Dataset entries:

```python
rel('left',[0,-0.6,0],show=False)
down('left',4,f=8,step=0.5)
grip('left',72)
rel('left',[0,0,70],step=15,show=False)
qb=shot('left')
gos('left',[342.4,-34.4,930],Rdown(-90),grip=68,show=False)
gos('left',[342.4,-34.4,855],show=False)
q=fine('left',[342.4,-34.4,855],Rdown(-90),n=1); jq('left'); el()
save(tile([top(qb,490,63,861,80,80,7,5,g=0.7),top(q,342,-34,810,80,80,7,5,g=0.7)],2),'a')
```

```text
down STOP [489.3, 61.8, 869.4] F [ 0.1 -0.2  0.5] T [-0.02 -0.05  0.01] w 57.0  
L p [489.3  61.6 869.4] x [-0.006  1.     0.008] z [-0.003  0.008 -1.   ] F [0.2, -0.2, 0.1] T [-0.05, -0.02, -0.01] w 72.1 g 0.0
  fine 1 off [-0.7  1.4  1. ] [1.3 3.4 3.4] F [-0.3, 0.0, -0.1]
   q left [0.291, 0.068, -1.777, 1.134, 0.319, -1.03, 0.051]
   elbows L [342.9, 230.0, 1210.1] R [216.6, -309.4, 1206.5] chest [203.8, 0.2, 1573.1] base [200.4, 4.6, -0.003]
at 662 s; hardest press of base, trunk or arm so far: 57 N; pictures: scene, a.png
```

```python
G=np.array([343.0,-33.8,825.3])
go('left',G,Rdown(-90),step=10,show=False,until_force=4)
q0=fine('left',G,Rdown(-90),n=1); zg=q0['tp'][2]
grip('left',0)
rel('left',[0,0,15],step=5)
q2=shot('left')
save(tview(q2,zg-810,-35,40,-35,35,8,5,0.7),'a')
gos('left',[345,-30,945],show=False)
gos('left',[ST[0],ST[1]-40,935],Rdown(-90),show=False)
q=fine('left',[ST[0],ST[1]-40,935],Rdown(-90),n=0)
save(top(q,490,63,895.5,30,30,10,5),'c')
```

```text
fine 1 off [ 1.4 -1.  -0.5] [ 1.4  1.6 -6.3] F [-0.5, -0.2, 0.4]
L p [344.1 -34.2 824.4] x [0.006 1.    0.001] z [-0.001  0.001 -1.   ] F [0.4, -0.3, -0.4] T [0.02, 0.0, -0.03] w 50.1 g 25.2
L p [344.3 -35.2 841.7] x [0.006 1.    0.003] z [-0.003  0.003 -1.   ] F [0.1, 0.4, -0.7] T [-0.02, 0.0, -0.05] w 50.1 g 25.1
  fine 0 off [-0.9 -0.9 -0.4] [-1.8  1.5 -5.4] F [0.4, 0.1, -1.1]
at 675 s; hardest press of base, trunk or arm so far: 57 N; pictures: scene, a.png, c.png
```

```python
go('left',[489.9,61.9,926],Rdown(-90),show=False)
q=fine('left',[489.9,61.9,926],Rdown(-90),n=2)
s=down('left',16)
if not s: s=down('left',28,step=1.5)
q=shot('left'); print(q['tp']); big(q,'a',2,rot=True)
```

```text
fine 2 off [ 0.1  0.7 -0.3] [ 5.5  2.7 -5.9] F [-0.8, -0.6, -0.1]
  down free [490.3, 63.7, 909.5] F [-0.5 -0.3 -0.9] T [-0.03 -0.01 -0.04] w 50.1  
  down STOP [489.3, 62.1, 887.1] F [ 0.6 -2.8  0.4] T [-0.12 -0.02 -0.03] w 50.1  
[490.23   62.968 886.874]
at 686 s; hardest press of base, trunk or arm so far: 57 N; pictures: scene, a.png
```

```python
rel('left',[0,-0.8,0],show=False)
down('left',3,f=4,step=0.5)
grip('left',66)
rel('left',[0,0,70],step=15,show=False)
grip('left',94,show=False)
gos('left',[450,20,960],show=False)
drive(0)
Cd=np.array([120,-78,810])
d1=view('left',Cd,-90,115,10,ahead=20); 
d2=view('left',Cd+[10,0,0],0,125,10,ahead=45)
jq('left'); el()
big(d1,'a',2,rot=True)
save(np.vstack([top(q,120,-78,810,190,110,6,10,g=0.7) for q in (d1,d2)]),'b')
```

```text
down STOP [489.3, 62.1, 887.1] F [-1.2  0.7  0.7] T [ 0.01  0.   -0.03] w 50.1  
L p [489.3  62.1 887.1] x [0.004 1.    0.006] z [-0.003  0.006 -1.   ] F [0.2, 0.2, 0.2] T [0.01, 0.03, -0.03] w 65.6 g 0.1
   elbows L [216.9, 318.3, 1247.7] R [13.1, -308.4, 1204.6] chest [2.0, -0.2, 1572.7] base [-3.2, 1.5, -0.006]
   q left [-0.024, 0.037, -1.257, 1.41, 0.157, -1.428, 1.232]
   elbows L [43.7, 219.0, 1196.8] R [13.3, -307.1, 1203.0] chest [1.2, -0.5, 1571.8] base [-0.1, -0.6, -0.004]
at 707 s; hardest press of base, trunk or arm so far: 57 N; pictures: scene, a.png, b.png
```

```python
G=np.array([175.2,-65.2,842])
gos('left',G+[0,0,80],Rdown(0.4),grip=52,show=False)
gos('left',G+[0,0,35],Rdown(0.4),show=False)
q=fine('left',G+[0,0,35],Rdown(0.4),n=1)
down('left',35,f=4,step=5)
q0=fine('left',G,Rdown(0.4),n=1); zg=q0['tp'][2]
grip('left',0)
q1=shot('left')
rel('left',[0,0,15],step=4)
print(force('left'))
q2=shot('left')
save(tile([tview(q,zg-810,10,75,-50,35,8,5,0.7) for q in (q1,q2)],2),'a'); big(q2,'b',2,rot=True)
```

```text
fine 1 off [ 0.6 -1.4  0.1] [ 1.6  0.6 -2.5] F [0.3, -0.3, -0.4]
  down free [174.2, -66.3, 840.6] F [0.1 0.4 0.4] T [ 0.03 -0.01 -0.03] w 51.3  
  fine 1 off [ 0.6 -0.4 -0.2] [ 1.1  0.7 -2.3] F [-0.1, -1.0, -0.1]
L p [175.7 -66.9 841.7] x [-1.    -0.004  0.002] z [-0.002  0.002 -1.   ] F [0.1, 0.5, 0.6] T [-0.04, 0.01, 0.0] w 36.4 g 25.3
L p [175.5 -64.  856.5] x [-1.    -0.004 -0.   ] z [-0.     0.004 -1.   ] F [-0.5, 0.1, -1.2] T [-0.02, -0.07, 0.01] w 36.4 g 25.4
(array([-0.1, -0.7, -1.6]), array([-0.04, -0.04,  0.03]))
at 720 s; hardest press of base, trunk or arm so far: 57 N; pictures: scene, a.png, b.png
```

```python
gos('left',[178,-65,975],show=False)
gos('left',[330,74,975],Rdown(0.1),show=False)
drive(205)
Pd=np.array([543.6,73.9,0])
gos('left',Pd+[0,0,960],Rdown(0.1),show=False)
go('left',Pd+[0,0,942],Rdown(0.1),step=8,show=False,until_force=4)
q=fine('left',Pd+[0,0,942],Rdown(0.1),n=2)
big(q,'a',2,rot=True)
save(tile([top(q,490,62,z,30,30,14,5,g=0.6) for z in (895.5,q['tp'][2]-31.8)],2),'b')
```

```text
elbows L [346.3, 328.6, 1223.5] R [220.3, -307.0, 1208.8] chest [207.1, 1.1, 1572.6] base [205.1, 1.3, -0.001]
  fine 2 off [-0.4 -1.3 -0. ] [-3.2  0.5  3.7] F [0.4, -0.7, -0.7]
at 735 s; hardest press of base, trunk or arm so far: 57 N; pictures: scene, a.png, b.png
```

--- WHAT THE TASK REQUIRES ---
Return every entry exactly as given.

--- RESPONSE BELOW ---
```python
rel('left',[0,-0.6,0],show=False)
down('left',4,f=8,step=0.5)
grip('left',72)
rel('left',[0,0,70],step=15,show=False)
qb=shot('left')
gos('left',[342.4,-34.4,930],Rdown(-90),grip=68,show=False)
gos('left',[342.4,-34.4,855],show=False)
q=fine('left',[342.4,-34.4,855],Rdown(-90),n=1); jq('left'); el()
save(tile([top(qb,490,63,861,80,80,7,5,g=0.7),top(q,342,-34,810,80,80,7,5,g=0.7)],2),'a')
```

```text
down STOP [489.3, 61.8, 869.4] F [ 0.1 -0.2  0.5] T [-0.02 -0.05  0.01] w 57.0  
L p [489.3  61.6 869.4] x [-0.006  1.     0.008] z [-0.003  0.008 -1.   ] F [0.2, -0.2, 0.1] T [-0.05, -0.02, -0.01] w 72.1 g 0.0
  fine 1 off [-0.7  1.4  1. ] [1.3 3.4 3.4] F [-0.3, 0.0, -0.1]
   q left [0.291, 0.068, -1.777, 1.134, 0.319, -1.03, 0.051]
   elbows L [342.9, 230.0, 1210.1] R [216.6, -309.4, 1206.5] chest [203.8, 0.2, 1573.1] base [200.4, 4.6, -0.003]
at 662 s; hardest press of base, trunk or arm so far: 57 N; pictures: scene, a.png
```

```python
G=np.array([343.0,-33.8,825.3])
go('left',G,Rdown(-90),step=10,show=False,until_force=4)
q0=fine('left',G,Rdown(-90),n=1); zg=q0['tp'][2]
grip('left',0)
rel('left',[0,0,15],step=5)
q2=shot('left')
save(tview(q2,zg-810,-35,40,-35,35,8,5,0.7),'a')
gos('left',[345,-30,945],show=False)
gos('left',[ST[0],ST[1]-40,935],Rdown(-90),show=False)
q=fine('left',[ST[0],ST[1]-40,935],Rdown(-90),n=0)
save(top(q,490,63,895.5,30,30,10,5),'c')
```

```text
fine 1 off [ 1.4 -1.  -0.5] [ 1.4  1.6 -6.3] F [-0.5, -0.2, 0.4]
L p [344.1 -34.2 824.4] x [0.006 1.    0.001] z [-0.001  0.001 -1.   ] F [0.4, -0.3, -0.4] T [0.02, 0.0, -0.03] w 50.1 g 25.2
L p [344.3 -35.2 841.7] x [0.006 1.    0.003] z [-0.003  0.003 -1.   ] F [0.1, 0.4, -0.7] T [-0.02, 0.0, -0.05] w 50.1 g 25.1
  fine 0 off [-0.9 -0.9 -0.4] [-1.8  1.5 -5.4] F [0.4, 0.1, -1.1]
at 675 s; hardest press of base, trunk or arm so far: 57 N; pictures: scene, a.png, c.png
```

```python
go('left',[489.9,61.9,926],Rdown(-90),show=False)
q=fine('left',[489.9,61.9,926],Rdown(-90),n=2)
s=down('left',16)
if not s: s=down('left',28,step=1.5)
q=shot('left'); print(q['tp']); big(q,'a',2,rot=True)
```

```text
fine 2 off [ 0.1  0.7 -0.3] [ 5.5  2.7 -5.9] F [-0.8, -0.6, -0.1]
  down free [490.3, 63.7, 909.5] F [-0.5 -0.3 -0.9] T [-0.03 -0.01 -0.04] w 50.1  
  down STOP [489.3, 62.1, 887.1] F [ 0.6 -2.8  0.4] T [-0.12 -0.02 -0.03] w 50.1  
[490.23   62.968 886.874]
at 686 s; hardest press of base, trunk or arm so far: 57 N; pictures: scene, a.png
```

```python
rel('left',[0,-0.8,0],show=False)
down('left',3,f=4,step=0.5)
grip('left',66)
rel('left',[0,0,70],step=15,show=False)
grip('left',94,show=False)
gos('left',[450,20,960],show=False)
drive(0)
Cd=np.array([120,-78,810])
d1=view('left',Cd,-90,115,10,ahead=20); 
d2=view('left',Cd+[10,0,0],0,125,10,ahead=45)
jq('left'); el()
big(d1,'a',2,rot=True)
save(np.vstack([top(q,120,-78,810,190,110,6,10,g=0.7) for q in (d1,d2)]),'b')
```

```text
down STOP [489.3, 62.1, 887.1] F [-1.2  0.7  0.7] T [ 0.01  0.   -0.03] w 50.1  
L p [489.3  62.1 887.1] x [0.004 1.    0.006] z [-0.003  0.006 -1.   ] F [0.2, 0.2, 0.2] T [0.01, 0.03, -0.03] w 65.6 g 0.1
   elbows L [216.9, 318.3, 1247.7] R [13.1, -308.4, 1204.6] chest [2.0, -0.2, 1572.7] base [-3.2, 1.5, -0.006]
   q left [-0.024, 0.037, -1.257, 1.41, 0.157, -1.428, 1.232]
   elbows L [43.7, 219.0, 1196.8] R [13.3, -307.1, 1203.0] chest [1.2, -0.5, 1571.8] base [-0.1, -0.6, -0.004]
at 707 s; hardest press of base, trunk or arm so far: 57 N; pictures: scene, a.png, b.png
```

```python
G=np.array([175.2,-65.2,842])
gos('left',G+[0,0,80],Rdown(0.4),grip=52,show=False)
gos('left',G+[0,0,35],Rdown(0.4),show=False)
q=fine('left',G+[0,0,35],Rdown(0.4),n=1)
down('left',35,f=4,step=5)
q0=fine('left',G,Rdown(0.4),n=1); zg=q0['tp'][2]
grip('left',0)
q1=shot('left')
rel('left',[0,0,15],step=4)
print(force('left'))
q2=shot('left')
save(tile([tview(q,zg-810,10,75,-50,35,8,5,0.7) for q in (q1,q2)],2),'a'); big(q2,'b',2,rot=True)
```

```text
fine 1 off [ 0.6 -1.4  0.1] [ 1.6  0.6 -2.5] F [0.3, -0.3, -0.4]
  down free [174.2, -66.3, 840.6] F [0.1 0.4 0.4] T [ 0.03 -0.01 -0.03] w 51.3  
  fine 1 off [ 0.6 -0.4 -0.2] [ 1.1  0.7 -2.3] F [-0.1, -1.0, -0.1]
L p [175.7 -66.9 841.7] x [-1.    -0.004  0.002] z [-0.002  0.002 -1.   ] F [0.1, 0.5, 0.6] T [-0.04, 0.01, 0.0] w 36.4 g 25.3
L p [175.5 -64.  856.5] x [-1.    -0.004 -0.   ] z [-0.     0.004 -1.   ] F [-0.5, 0.1, -1.2] T [-0.02, -0.07, 0.01] w 36.4 g 25.4
(array([-0.1, -0.7, -1.6]), array([-0.04, -0.04,  0.03]))
at 720 s; hardest press of base, trunk or arm so far: 57 N; pictures: scene, a.png, b.png
```

```python
gos('left',[178,-65,975],show=False)
gos('left',[330,74,975],Rdown(0.1),show=False)
drive(205)
Pd=np.array([543.6,73.9,0])
gos('left',Pd+[0,0,960],Rdown(0.1),show=False)
go('left',Pd+[0,0,942],Rdown(0.1),step=8,show=False,until_force=4)
q=fine('left',Pd+[0,0,942],Rdown(0.1),n=2)
big(q,'a',2,rot=True)
save(tile([top(q,490,62,z,30,30,14,5,g=0.6) for z in (895.5,q['tp'][2]-31.8)],2),'b')
```

```text
elbows L [346.3, 328.6, 1223.5] R [220.3, -307.0, 1208.8] chest [207.1, 1.1, 1572.6] base [205.1, 1.3, -0.001]
  fine 2 off [-0.4 -1.3 -0. ] [-3.2  0.5  3.7] F [0.4, -0.7, -0.7]
at 735 s; hardest press of base, trunk or arm so far: 57 N; pictures: scene, a.png, b.png
```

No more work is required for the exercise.